No cinema contemporâneo, as fronteiras entre o documentário e o cinema narrativo, de ficção, andam cada vez mais borradas. O longa-metragem dinamarquês Flee, ainda sem título em português, mas que, em tradução livre, significa “Fuga”, é um exemplo muito potente desse hibridismo. Por isso, mas não apenas por esse motivo, é uma obra tão significativa.
Flee disputa o Oscar 2022 em três categorias: melhor filme internacional, documentário e animação em longa-metragem. É o primeiro na história a conseguir esse feito. Em um mundo justo, poderia vencer as três estatuetas, porque reúne qualidades para isso. O cineasta Jonas Poher Rasmussen narra a turbulenta jornada de Amin, nome fictício de um refugiado afegão, desde a infância na Cabul dos anos 1980 até a idade adulta em Copenhague, quando ele, agora um doutor, resolve contar a Rasmussen sua verdadeira história.
Ao desembarcar na Dinamarca, no fim da adolescência, sem um passaporte, ele mentiu às autoridades de imigração do país escandinavo por recomendação dos traficantes de pessoas, que conseguiram tirá-lo da Rússia, onde ele e a família se refugiaram, e se esconderam, por vários anos, depois de fugirem do Afeganistão, quando o poder em sua terra natal foi tomado pelo Talibã, no fim da década de 1980. O trato: Amin dizer, ao chegar ao aeroporto de Copenhague, que toda a sua família tinha sido morta, ainda em Cabul.
A saga de Amin torna-se ainda mais complexa porque ele, filho de uma família da classe média afegã, muçulmana e conservadora, é homossexual, informação essencial ao excelente roteiro de Flee, que venceu, entre inúmeros prêmios ao redor do mundo, o Grande Prêmio do Júri do Festival de Sundance (EUA), na competição de documentários.
Essa narrativa, feita em forma de depoimento em flashback ao cineasta, a quem Amin revela toda a verdade, é construída como animação, que em momentos mais dramáticos ganha traços sombrios, expressionistas.
De um lado, acompanhamos a história do protagonista a partir de uma perspectiva cronológica, que em sua porção inicial se confunde com a história mais recente do Afeganistão, desde a ocupação soviética até a ascensão dos talibãs, fomentada pelos Estados Unidos, quando seu pai desaparece e Amin, a mãe, um irmão maior e duas irmãs, também mais velhas do que ele, deixam o país e se refugiam na Moscou pós-fim da União Soviética, de onde tentam por anos escapar com a ajuda do irmão mais velho, que imigrou para a Suécia.
Essa narrativa, feita em forma de depoimento em flashback ao cineasta, a quem Amin revela toda a sua verdade, é construída como animação, que em momentos mais dramáticos ganha traços sombrios, expressionistas. Ela é intercalada por imagens documentais de época, extraída de filmes e noticiários, uma opção interessante, porque nos situa no tempo e no espaço, e nos lembra que estamos assistindo a uma obra não ficcional.

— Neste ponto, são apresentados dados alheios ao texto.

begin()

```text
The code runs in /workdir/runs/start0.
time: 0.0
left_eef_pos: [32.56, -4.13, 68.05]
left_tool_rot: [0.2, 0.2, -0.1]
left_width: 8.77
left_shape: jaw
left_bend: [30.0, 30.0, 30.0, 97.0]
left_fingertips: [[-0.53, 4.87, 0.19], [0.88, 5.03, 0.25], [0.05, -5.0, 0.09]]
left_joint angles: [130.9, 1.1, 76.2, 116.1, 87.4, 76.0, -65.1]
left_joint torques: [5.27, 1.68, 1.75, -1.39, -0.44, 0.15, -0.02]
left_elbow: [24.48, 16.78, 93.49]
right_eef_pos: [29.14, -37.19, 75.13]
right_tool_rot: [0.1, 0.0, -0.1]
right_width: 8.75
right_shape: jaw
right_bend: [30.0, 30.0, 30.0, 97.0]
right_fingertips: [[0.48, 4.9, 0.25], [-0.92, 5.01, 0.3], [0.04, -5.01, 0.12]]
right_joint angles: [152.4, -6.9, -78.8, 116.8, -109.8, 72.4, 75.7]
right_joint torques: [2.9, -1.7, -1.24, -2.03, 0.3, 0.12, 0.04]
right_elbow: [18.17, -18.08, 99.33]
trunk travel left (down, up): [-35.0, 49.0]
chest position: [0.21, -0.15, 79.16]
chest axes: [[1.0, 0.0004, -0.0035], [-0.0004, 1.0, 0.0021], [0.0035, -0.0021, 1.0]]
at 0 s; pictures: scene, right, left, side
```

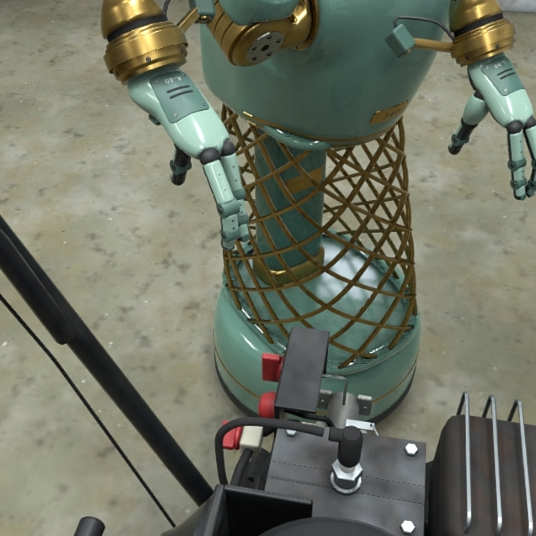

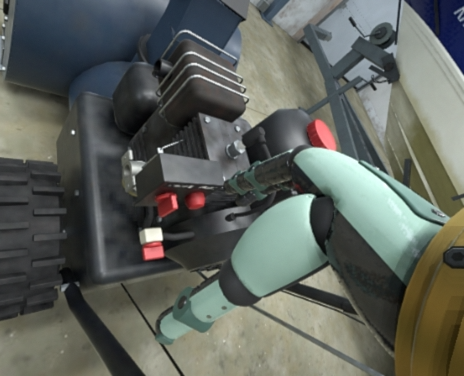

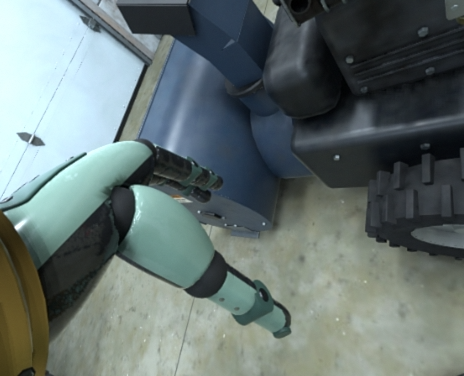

À medida em que fala das transições da infância para a adolescência e, mais tarde, para a idade adulta, Amin também se abre a respeito da descoberta de sua sexualidade – na infância, ainda em Cabul, ele gostava de colocar o vestido da irmã e nutria uma paixão platônica pelo astro de cinema e artes marciais belga Jean-Claude Van Damme. Embora ele tema se assumir para a família, “porque no Afeganistão parecia não existir homossexuais”, esse relato, por vezes marcado por angústia, também é quase sempre lúdico.
Flee é um filme original e arrebatador, por sua pertinência temática e ousadia formal. Tem produção dos atores Riz Ahmed, que tem origem paquistanesa e foi indicado no ano passado ao Oscar de melhor ator por O Som do Silêncio, e Nicolaj Coster-Waldau, o Jaime Lannister da série Game of Thrones, astro dinamarquês.